We know three things about transistors.
* They have already changed the world.
* Silicon technology progress is not over, and vast domains of untapped social and economic opportunity remain.
* Every single transistor consumes electricity.
And we know two other related facts:
* The energy cost of computation has collapsed, but the overall amount of energy consumed for computing and communicating has risen dramatically, and thus;
* The cost and availability of electricity to fuel the information-centric part of the world's economies are of ever-increasing importance – and that's where coal comes in.
The future demand for coal, for any primary fuel source, is, to state the obvious, fundamentally anchored in electricity demand. How much more will be needed, at what quality (specifically the quality of reliability), and at what price?
And the future demand for electricity is rooted in just two variables:
* Demographics — population, wealth, economic & social activities, and population concentration
* Technology — the invention of new things, and innovating existing things that consume electricity.
Information technology has had and continues to be an integral feature of all aspects of the above factors.
Information technology is now an enormous and fast-growing part of the economy.
In today's America, the $1.1 trillion share of our economy devoted to information and ideas — moving bits — has surpassed the share associated with transporting people and stuff. The gap will widen. This is the future as well for developing nations.
The atoms-moving industry is almost entirely about liquid fuels, where oil dominates — the bits-moving industry is all about electricity, where coal dominates.
Making and moving bits involves everything from digital movies and server farms, from iPhones and Intel to Netflix and Facebook, all with much more growth potential than all aspects of moving stuff and people, the classic transportation sector, which includes everything from making and using cars and airplanes, from F150s to Norfolk Southern and FedEx.
In the decade following 2000, the transportation sector of the U.S. GDP grew 15%, while the information sector grew 45%.
The rise of the Information Economy is driven primarily by the historic, and on-going, radical drop in computing costs.
Demand follows price.
Information processing technology has seen a decline in real costs that is unprecedented in the history of any product or service – and it continues. You would have had to spend $10,000 in 2000, $100 million in 1980, and $10 billion in 1960 to buy an iPad's computing capability.
Computing and communications technologies now enter a new phase that Morgan Stanley calls the Mobile Internet.

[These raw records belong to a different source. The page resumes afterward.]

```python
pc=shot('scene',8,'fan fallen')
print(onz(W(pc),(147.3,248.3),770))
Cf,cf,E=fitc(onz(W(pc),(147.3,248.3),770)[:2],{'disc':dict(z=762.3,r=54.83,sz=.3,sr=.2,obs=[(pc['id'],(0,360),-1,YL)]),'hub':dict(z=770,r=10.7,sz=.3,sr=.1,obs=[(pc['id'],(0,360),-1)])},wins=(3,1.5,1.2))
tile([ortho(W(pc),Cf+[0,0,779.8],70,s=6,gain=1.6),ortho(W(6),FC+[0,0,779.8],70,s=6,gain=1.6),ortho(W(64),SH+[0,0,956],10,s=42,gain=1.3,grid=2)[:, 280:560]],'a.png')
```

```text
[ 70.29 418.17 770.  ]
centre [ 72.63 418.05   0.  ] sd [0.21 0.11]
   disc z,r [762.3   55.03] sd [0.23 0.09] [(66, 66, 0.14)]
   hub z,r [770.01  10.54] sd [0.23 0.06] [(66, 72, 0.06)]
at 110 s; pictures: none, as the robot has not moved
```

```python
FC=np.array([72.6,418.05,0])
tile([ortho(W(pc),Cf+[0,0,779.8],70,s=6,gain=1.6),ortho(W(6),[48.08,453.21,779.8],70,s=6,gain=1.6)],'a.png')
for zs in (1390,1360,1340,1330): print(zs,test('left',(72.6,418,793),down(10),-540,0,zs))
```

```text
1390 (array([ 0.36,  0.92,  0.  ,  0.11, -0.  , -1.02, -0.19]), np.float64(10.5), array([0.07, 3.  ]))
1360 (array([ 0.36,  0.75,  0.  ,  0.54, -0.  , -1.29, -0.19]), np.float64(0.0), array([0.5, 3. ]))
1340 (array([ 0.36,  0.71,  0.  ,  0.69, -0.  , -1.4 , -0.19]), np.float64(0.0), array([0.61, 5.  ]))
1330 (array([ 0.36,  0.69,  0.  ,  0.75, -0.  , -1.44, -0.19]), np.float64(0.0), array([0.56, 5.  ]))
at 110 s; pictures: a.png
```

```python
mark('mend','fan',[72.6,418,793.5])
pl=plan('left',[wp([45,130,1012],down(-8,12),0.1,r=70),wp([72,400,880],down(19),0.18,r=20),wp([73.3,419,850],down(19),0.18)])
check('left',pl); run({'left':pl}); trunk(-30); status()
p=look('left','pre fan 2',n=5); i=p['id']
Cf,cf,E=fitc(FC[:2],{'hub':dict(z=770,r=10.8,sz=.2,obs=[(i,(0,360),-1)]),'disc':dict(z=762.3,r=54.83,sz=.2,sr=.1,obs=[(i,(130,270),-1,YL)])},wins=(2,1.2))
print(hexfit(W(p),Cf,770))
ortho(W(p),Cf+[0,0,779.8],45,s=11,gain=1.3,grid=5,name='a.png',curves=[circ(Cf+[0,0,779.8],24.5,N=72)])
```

The Next Explosive Phase of the Information Economy Begins
The new era is enabled by four intertwined macro trends:
* The Cloud
- Centralized computing power expands exponentially in the Cloud, already comprised of tens of thousands of data centers any one of which has trillions of times the compute power of old mainframes or modern laptops.
* Wireless broadband
- Wireless networks, launched in 1980, are now one million times faster and bandwidth costs have dropped 100-fold.
* Smart phones
- Since 1980, computing speeds have risen 200 thousand fold; costs dropped one million fold enabling smart phones and tablets more powerful than 1980 mainframes..
* Smart things
- By 2003 more things than people on Earth were connected to the Internet. Within a decade IBM and Cisco forecast a trillion things will be connected. Any object, from lights and shoes, to doors and sphygmomanometers can have embedded logic and wireless connections.
Rising wealth is highly correlated with greater penetration and use of information & communications technologies (ICT). The United Nation's International Telecommunications Union ICT Development Index (IDI) is a composite of 11 indicators capturing the various aspects of the deployment and availability of ICT.
The future prosperity for emerging economies is now no longer measured in just light-bulbs-per-capita (though that is still vital, and a vastly under-served market for billions of people), but also in bits-per-capita.
And while light bulbs, refrigerators and water pumps require massive power plants, information technologies require massive data centers that in turn require power. Lights require the Grid. Transistors require the Cloud, and more Grid. And more coal — given the remarkable scale of demand created by more-transistors-than-grains-of-wheat.
Electric Demand Rises to Fuel the Cloud's Data Centers
Data-center energy consumption already rivals energy use associated with global aviation. And while computing and storage technology efficiencies will continue to improve, total data center electricity use is forecast to grow rapidly.
By 2020, the world's data centers alone will consume over 1.5 trillion kWh of electricity. That totals more than the countries of Japan and Germany combined. According to the International Energy Agency forecast, that amount of electricity will be supplied by almost 500 million more tons of coal per year.
The information economy consumes electricity directly and indirectly in numerous other ways not counted in the above graph: in the communications networks, in the manufacturing of transistors and information appliances, at the locations where consumers and businesses use that equipment, and in the IT-driven economic expansion of associated non-IT equipment in business and industries. All subjects for another day.
1 Note: more detailed unbundling would expand the IT share of the economy; other 'buried' IT-centric activities should be extracted that are otherwise counted separately in the Census; e.g., for IT aspects of government and similar services, for air traffic control (counted as "transportation"), or for the share of electrical equipment manufactured that is exclusively used in powering ICT equipment, etc.